Correlation Between NYSE Composite and Ascendant Resources
Can any of the company-specific risk be diversified away by investing in both NYSE Composite and Ascendant Resources at the same time? Although using a correlation coefficient on its own may not help to predict future stock returns, this module helps to understand the diversifiable risk of combining NYSE Composite and Ascendant Resources into the same portfolio, which is an essential part of the fundamental portfolio management process.
By analyzing existing cross correlation between NYSE Composite and Ascendant Resources, you can compare the effects of market volatilities on NYSE Composite and Ascendant Resources and check how they will diversify away market risk if combined in the same portfolio for a given time horizon. You can also utilize pair trading strategies of matching a long position in NYSE Composite with a short position of Ascendant Resources. Check out your portfolio center. Please also check ongoing floating volatility patterns of NYSE Composite and Ascendant Resources.

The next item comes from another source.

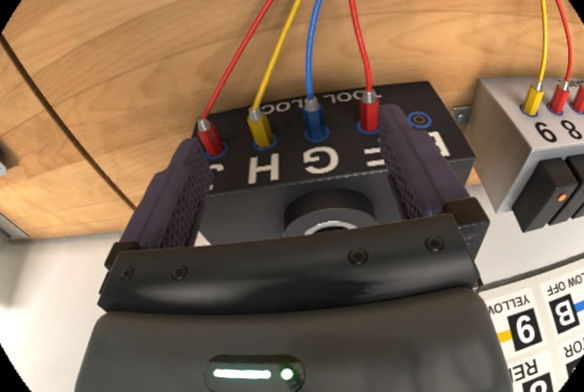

Diversification Opportunities for NYSE Composite and Ascendant Resources
0.2 | Correlation Coefficient |
Modest diversification
The 3 months correlation between NYSE and Ascendant is 0.2. Overlapping area represents the amount of risk that can be diversified away by holding NYSE Composite and Ascendant Resources in the same portfolio, assuming nothing else is changed. The correlation between historical prices or returns on Ascendant Resources and NYSE Composite is a relative statistical measure of the degree to which these equity instruments tend to move together. The correlation coefficient measures the extent to which returns on NYSE Composite are associated (or correlated) with Ascendant Resources. Values of the correlation coefficient range from -1 to +1, where. The correlation of zero (0) is possible when the price movement of Ascendant Resources has no effect on the direction of NYSE Composite i.e., NYSE Composite and Ascendant Resources go up and down completely randomly.

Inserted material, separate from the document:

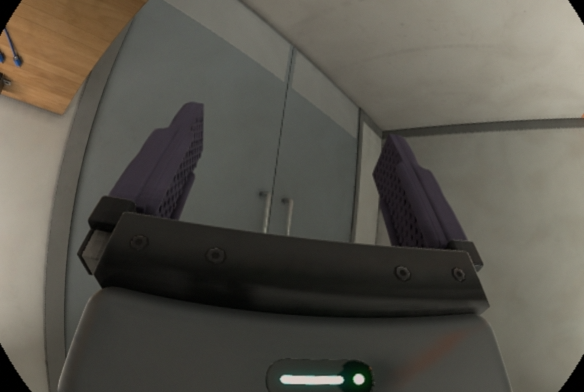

Pair Corralation between NYSE Composite and Ascendant Resources
Assuming the 90 days trading horizon NYSE Composite is expected to generate 0.05 times more return on investment than Ascendant Resources. However, NYSE Composite is 20.27 times less risky than Ascendant Resources. It trades about 0.24 of its potential returns per unit of risk. Ascendant Resources is currently generating about -0.04 per unit of risk. If you would invest 1,954,967 in NYSE Composite on August 28, 2024 and sell it today you would earn a total of 67,069 from holding NYSE Composite or generate 3.43% return on investment over 90 days.

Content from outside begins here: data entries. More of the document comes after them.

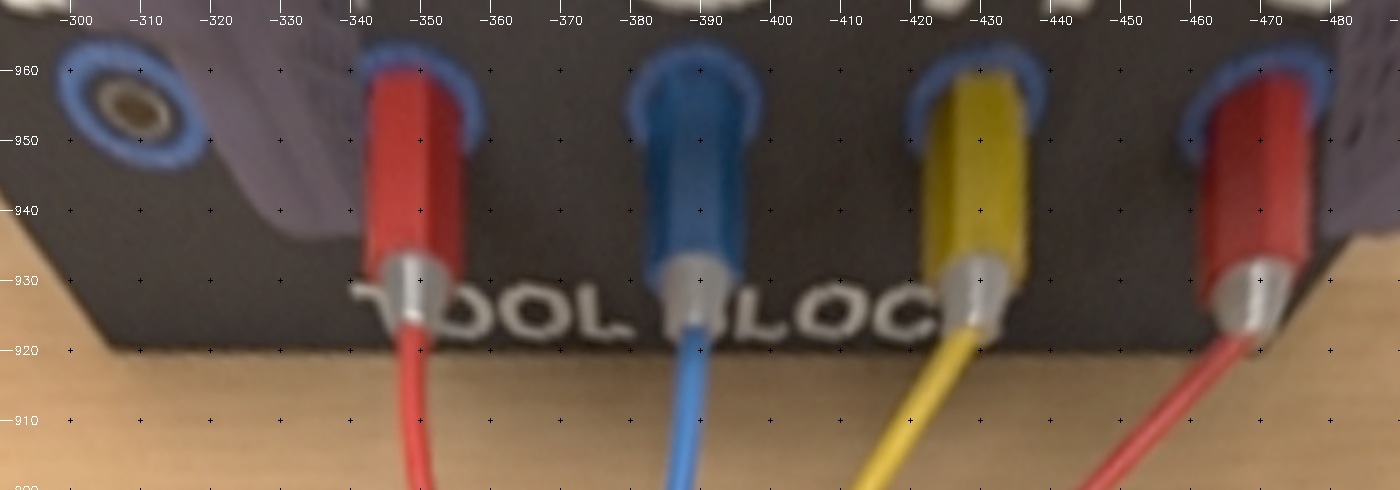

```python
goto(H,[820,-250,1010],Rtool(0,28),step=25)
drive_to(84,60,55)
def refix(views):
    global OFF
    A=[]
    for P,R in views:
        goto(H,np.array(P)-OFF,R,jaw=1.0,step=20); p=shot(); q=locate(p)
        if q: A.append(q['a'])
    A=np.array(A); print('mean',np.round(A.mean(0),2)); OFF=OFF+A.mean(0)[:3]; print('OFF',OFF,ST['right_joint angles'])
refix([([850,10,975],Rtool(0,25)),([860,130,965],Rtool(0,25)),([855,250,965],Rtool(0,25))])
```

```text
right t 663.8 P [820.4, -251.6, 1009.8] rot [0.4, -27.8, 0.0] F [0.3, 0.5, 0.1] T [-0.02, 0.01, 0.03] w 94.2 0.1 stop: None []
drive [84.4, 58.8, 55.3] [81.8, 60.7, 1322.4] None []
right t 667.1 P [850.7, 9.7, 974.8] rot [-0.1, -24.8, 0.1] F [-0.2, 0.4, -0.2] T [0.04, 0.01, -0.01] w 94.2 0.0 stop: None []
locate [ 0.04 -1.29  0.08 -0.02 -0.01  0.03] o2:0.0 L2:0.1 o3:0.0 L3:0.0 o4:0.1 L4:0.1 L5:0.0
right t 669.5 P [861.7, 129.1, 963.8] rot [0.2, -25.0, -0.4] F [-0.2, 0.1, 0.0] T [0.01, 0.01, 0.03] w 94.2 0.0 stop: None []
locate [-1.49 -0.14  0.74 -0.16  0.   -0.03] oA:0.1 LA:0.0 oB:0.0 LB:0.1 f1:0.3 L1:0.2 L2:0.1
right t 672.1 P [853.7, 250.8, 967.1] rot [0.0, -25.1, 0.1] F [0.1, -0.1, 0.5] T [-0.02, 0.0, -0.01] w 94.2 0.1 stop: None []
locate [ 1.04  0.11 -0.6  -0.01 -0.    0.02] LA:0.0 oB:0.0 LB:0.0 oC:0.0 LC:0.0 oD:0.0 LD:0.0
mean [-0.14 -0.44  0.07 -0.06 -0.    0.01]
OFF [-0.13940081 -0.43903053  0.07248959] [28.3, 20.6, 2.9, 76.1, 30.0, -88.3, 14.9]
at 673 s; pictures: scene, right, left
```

Time Period | 3 Months [change] |
Direction | Moves Together |
Strength | Very Weak |
Accuracy | 95.45% |
Values | Daily Returns |
NYSE Composite vs. Ascendant Resources
Performance |
Timeline |
NYSE Composite and Ascendant Resources Volatility Contrast
Predicted Return Density |
Returns |
NYSE Composite
Pair trading matchups for NYSE Composite
Ascendant Resources
Pair trading matchups for Ascendant Resources
Pair Trading with NYSE Composite and Ascendant Resources
The main advantage of trading using opposite NYSE Composite and Ascendant Resources positions is that it hedges away some unsystematic risk. Because of two separate transactions, even if NYSE Composite position performs unexpectedly, Ascendant Resources can make up some of the losses. Pair trading also minimizes risk from directional movements in the market. For example, if an entire industry or sector drops because of unexpected headlines, the short position in Ascendant Resources will offset losses from the drop in Ascendant Resources' long position.NYSE Composite vs. Vita Coco | NYSE Composite vs. Franklin Wireless Corp | NYSE Composite vs. Ambev SA ADR | NYSE Composite vs. Toro Co |
Ascendant Resources vs. Edison Cobalt Corp | Ascendant Resources vs. Champion Bear Resources | Ascendant Resources vs. Avarone Metals | Ascendant Resources vs. Adriatic Metals PLC |
Check out your portfolio center.Note that this page's information should be used as a complementary analysis to find the right mix of equity instruments to add to your existing portfolios or create a brand new portfolio. You can also try the Sectors module to list of equity sectors categorizing publicly traded companies based on their primary business activities.